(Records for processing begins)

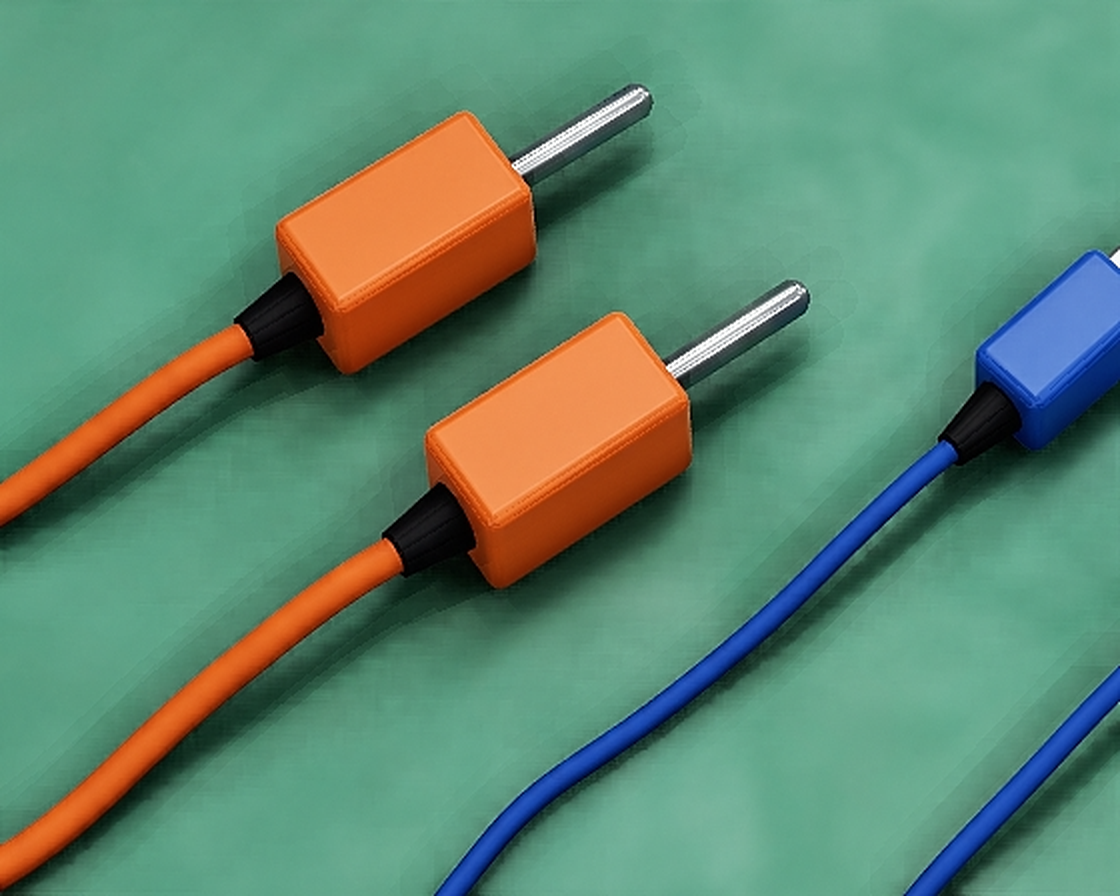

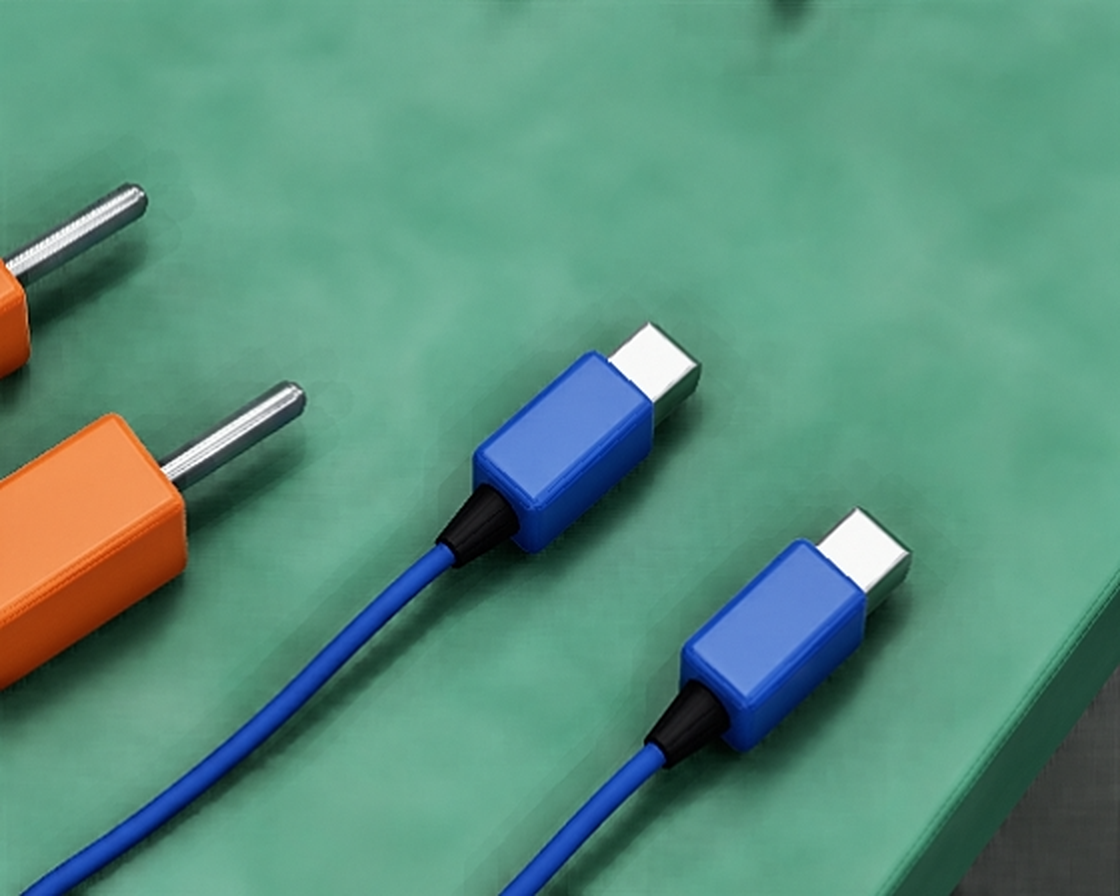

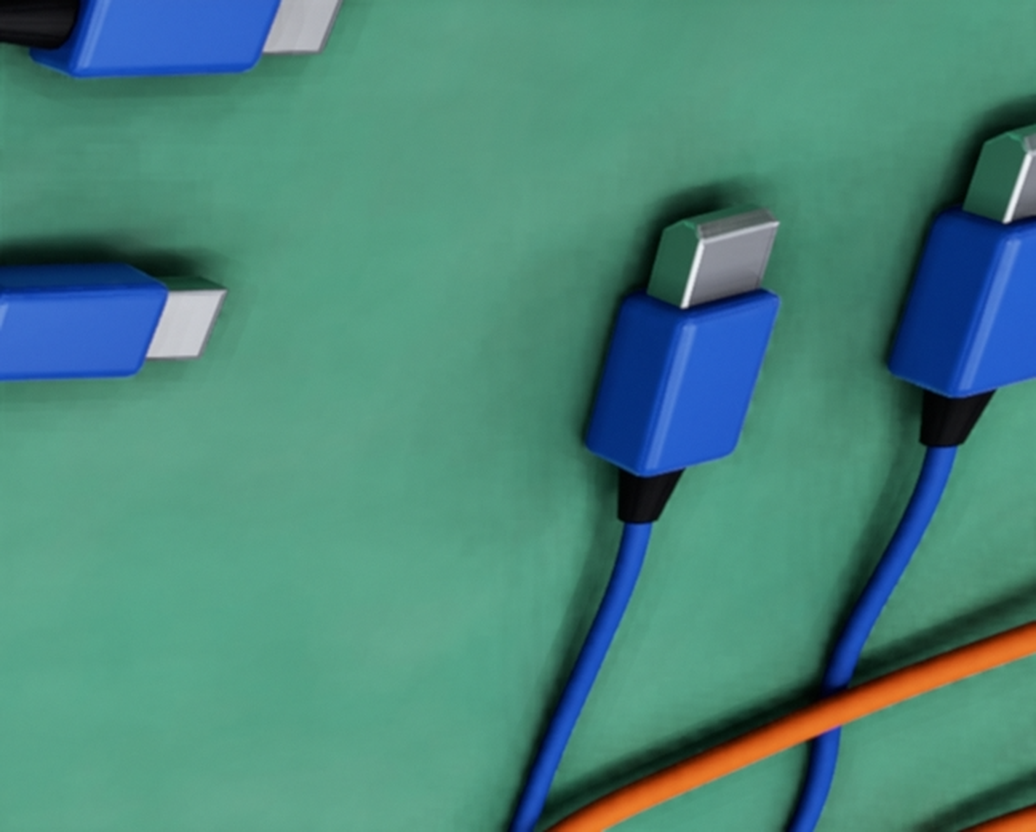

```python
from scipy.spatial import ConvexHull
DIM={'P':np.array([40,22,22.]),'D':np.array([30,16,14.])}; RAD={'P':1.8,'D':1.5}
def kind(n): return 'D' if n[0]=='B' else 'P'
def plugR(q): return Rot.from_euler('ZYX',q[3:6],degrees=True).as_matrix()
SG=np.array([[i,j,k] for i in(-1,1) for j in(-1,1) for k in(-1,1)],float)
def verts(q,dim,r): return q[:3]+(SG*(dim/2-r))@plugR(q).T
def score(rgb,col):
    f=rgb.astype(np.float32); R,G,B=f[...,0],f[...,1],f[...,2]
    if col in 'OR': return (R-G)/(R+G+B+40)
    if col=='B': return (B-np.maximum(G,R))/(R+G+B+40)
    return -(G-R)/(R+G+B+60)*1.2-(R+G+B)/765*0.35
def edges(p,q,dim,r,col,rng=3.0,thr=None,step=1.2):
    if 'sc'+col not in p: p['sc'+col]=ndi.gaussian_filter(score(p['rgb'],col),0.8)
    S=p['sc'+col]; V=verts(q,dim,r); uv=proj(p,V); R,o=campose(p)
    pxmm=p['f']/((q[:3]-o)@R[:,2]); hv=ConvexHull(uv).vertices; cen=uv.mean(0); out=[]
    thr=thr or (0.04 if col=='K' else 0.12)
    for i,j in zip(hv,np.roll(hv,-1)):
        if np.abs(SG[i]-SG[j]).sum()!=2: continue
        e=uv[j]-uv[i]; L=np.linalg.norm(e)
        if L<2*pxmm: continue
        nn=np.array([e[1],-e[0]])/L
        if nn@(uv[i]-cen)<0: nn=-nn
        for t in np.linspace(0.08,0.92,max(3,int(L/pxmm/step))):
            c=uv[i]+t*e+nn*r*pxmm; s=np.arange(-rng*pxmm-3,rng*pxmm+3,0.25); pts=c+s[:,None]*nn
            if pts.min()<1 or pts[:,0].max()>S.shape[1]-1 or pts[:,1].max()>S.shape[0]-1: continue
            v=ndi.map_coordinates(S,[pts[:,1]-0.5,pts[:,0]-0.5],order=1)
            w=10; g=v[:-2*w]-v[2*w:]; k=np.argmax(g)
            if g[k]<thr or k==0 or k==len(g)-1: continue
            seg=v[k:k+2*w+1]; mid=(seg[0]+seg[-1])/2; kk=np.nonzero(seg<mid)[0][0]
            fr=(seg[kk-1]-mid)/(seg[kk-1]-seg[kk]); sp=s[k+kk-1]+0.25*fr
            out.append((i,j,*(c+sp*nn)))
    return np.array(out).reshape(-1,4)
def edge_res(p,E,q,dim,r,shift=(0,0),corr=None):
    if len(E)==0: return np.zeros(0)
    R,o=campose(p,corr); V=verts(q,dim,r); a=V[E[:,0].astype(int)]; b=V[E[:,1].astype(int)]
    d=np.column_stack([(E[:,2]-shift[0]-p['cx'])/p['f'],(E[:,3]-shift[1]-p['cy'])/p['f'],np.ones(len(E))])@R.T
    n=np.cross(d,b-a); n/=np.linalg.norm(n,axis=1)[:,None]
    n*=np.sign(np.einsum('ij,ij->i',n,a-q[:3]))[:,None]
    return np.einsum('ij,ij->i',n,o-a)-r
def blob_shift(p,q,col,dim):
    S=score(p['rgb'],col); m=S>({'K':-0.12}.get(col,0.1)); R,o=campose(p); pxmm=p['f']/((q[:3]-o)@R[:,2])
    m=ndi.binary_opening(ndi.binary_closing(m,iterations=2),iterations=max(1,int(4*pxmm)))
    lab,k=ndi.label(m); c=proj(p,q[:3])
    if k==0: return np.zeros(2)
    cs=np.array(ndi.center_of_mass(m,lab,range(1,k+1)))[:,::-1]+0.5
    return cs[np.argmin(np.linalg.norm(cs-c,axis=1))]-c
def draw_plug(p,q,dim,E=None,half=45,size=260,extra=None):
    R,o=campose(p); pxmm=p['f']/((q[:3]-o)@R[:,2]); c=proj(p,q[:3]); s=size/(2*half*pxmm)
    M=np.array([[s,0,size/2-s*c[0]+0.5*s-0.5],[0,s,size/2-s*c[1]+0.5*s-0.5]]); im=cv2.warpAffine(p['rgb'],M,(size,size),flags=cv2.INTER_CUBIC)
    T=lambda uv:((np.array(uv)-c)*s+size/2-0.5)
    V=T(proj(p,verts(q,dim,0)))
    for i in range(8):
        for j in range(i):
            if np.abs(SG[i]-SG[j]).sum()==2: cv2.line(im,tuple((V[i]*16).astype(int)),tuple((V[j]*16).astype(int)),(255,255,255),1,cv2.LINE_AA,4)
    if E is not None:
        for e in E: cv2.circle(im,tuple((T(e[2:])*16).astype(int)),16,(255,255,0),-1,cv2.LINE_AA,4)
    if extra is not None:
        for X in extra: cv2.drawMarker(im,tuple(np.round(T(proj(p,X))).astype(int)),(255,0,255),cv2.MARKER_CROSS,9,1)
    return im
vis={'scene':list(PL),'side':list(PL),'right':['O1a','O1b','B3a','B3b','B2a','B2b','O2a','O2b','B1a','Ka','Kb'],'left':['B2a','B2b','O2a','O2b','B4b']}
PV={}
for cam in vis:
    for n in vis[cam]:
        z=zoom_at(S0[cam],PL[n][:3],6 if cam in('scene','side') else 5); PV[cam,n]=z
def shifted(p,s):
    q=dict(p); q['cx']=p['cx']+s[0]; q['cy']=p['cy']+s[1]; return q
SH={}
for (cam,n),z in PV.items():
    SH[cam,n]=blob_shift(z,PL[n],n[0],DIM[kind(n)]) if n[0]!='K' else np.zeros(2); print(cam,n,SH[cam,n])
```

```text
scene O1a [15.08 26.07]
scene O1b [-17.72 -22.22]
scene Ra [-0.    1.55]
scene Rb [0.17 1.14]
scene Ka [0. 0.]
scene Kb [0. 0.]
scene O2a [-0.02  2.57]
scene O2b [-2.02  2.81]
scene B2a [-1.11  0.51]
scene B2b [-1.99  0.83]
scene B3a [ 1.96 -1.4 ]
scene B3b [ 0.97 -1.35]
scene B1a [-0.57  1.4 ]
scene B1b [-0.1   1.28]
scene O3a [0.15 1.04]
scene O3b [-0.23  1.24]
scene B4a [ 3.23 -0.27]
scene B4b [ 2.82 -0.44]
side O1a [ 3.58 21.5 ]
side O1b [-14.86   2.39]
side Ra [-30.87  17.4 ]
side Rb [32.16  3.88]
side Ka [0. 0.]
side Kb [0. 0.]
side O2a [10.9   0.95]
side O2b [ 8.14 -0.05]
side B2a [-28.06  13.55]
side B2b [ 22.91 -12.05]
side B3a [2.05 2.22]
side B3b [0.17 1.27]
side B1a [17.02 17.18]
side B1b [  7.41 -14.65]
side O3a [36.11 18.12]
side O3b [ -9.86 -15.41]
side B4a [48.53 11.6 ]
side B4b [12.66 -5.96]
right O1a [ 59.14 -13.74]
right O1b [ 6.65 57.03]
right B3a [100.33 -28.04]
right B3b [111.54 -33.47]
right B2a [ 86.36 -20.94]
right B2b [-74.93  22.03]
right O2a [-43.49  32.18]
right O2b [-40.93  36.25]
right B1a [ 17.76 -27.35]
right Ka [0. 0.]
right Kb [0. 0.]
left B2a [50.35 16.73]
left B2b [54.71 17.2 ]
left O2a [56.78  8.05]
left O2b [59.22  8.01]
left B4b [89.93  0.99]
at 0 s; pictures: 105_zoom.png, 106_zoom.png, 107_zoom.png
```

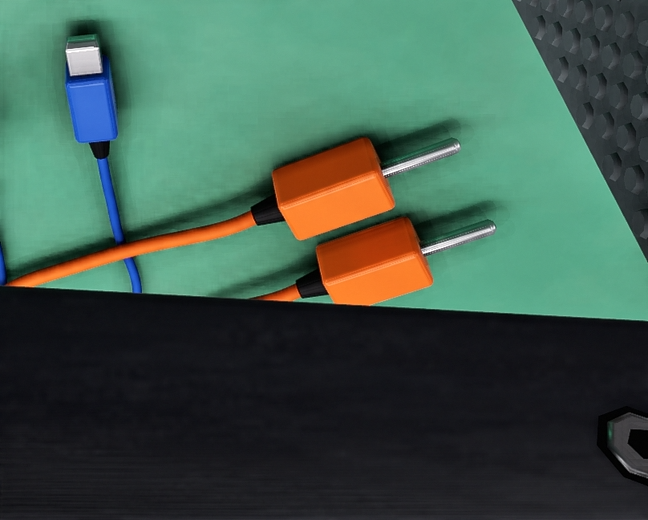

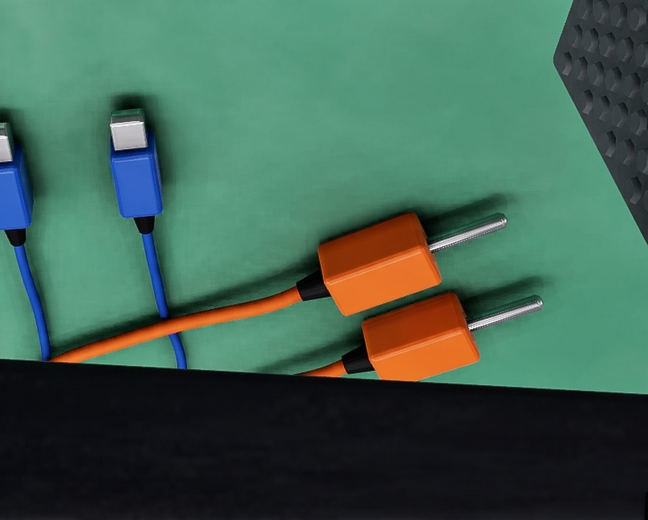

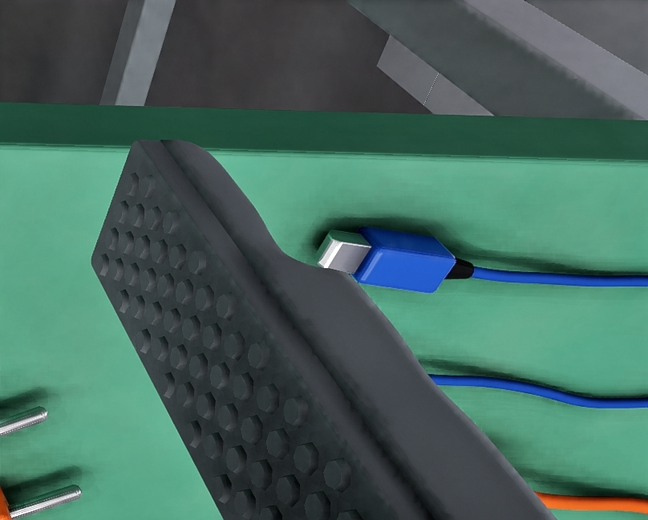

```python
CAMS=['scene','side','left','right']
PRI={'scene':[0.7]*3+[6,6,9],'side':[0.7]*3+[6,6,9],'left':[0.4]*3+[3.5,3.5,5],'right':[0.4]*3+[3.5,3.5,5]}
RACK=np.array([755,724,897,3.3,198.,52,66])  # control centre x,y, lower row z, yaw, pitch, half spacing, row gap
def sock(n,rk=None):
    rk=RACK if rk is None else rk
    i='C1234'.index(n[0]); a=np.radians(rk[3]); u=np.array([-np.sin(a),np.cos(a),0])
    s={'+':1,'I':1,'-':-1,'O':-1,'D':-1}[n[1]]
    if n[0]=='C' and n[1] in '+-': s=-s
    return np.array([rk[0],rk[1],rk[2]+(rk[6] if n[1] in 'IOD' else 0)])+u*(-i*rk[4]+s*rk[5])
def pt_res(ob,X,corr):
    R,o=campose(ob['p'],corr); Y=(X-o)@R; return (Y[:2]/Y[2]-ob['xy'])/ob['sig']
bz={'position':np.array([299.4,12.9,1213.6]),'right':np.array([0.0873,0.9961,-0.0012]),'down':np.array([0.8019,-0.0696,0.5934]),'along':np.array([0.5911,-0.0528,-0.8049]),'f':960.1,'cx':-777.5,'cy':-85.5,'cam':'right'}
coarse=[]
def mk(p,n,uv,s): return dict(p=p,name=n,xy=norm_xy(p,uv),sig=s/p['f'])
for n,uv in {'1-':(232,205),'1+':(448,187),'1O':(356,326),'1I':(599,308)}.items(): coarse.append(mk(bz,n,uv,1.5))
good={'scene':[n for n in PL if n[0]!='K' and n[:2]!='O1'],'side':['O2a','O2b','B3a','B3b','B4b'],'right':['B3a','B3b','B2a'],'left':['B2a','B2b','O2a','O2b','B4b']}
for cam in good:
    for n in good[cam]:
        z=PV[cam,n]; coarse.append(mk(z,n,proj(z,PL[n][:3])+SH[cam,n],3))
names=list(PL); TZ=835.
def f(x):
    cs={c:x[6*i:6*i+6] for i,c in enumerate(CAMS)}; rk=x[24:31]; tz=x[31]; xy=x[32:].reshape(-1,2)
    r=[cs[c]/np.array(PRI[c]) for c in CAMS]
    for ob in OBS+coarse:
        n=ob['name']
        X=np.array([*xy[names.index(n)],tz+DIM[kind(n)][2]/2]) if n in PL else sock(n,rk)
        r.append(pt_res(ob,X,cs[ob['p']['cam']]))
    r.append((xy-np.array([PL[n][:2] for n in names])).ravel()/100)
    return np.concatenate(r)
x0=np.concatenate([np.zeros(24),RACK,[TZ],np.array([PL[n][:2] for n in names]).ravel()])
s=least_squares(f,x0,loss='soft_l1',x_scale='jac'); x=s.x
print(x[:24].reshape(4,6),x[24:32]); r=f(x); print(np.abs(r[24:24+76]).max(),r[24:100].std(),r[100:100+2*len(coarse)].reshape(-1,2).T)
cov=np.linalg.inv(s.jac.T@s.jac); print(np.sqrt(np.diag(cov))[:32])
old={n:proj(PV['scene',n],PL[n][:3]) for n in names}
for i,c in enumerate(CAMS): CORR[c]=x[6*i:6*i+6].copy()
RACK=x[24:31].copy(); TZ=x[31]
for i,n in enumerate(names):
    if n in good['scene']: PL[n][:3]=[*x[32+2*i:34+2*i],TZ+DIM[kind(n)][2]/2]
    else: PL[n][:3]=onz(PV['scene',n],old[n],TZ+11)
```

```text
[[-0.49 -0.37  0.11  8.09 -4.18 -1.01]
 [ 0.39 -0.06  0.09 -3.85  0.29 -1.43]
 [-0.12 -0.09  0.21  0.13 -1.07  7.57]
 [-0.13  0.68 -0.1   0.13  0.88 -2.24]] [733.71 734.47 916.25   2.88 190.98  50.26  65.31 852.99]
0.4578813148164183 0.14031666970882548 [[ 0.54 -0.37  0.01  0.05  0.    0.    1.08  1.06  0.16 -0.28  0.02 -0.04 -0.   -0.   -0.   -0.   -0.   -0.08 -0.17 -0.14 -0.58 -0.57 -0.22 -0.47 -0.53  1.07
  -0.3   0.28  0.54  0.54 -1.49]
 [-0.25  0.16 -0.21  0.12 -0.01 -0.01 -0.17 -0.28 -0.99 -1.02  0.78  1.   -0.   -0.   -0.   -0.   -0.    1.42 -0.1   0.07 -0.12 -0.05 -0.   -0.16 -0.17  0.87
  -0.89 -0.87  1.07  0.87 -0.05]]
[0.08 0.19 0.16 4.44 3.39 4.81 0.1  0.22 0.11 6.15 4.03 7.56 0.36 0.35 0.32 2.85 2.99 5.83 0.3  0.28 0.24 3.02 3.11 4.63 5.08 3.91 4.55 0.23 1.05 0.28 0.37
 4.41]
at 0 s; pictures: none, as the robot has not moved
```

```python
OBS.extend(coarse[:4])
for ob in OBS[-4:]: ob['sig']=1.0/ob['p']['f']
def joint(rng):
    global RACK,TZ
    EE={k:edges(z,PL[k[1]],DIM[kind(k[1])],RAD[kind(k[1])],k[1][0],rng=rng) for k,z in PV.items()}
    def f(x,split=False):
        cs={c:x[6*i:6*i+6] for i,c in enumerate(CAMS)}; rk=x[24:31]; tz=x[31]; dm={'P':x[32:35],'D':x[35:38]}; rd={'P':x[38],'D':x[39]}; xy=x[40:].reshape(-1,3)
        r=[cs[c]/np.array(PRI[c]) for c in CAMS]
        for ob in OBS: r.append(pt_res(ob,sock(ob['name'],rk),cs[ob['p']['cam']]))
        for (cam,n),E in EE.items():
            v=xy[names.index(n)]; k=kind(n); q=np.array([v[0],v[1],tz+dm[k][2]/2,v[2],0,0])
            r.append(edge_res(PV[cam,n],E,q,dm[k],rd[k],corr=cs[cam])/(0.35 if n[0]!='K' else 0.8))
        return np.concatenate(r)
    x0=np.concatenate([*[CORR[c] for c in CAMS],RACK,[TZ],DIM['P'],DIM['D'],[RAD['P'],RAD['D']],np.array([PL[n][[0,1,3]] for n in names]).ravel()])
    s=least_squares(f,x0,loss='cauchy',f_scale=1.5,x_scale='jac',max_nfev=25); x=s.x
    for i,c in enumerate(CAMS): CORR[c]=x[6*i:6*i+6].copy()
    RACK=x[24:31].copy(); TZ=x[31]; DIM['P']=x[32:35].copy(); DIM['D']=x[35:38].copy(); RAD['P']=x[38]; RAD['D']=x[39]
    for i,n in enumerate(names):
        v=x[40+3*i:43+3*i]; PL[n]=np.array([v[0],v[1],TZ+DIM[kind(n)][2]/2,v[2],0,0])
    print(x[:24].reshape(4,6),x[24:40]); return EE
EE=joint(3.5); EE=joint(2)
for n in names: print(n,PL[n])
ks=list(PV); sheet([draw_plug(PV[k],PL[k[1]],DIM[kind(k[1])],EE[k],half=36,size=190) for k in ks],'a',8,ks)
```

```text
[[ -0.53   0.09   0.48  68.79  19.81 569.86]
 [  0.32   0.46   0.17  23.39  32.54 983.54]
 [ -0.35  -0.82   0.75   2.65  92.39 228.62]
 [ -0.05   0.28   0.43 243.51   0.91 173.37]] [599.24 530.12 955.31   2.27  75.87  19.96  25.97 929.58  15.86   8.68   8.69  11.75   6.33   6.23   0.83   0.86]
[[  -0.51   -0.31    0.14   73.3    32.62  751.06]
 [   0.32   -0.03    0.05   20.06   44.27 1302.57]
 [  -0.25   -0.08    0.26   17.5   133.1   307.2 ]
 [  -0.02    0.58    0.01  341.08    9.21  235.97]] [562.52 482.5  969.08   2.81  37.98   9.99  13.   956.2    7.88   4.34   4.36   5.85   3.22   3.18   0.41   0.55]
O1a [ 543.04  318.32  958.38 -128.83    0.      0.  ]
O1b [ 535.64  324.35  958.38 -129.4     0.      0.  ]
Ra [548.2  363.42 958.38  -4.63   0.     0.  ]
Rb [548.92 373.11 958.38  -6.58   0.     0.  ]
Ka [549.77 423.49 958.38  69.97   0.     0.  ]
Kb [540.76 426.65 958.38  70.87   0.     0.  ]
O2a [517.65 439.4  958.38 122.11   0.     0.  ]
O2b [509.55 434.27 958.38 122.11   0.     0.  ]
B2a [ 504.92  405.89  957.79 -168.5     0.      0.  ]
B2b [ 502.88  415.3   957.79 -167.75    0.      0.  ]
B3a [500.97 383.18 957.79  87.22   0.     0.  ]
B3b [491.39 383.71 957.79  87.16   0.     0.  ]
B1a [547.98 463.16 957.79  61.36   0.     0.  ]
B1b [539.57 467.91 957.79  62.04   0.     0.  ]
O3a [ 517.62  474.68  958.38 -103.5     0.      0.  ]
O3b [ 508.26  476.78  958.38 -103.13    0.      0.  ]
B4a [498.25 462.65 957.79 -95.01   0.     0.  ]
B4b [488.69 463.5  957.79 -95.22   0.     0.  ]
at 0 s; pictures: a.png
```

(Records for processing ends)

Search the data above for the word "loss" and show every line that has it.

s=least_squares(f,x0,loss='soft_l1',x_scale='jac'); x=s.x
    s=least_squares(f,x0,loss='cauchy',f_scale=1.5,x_scale='jac',max_nfev=25); x=s.x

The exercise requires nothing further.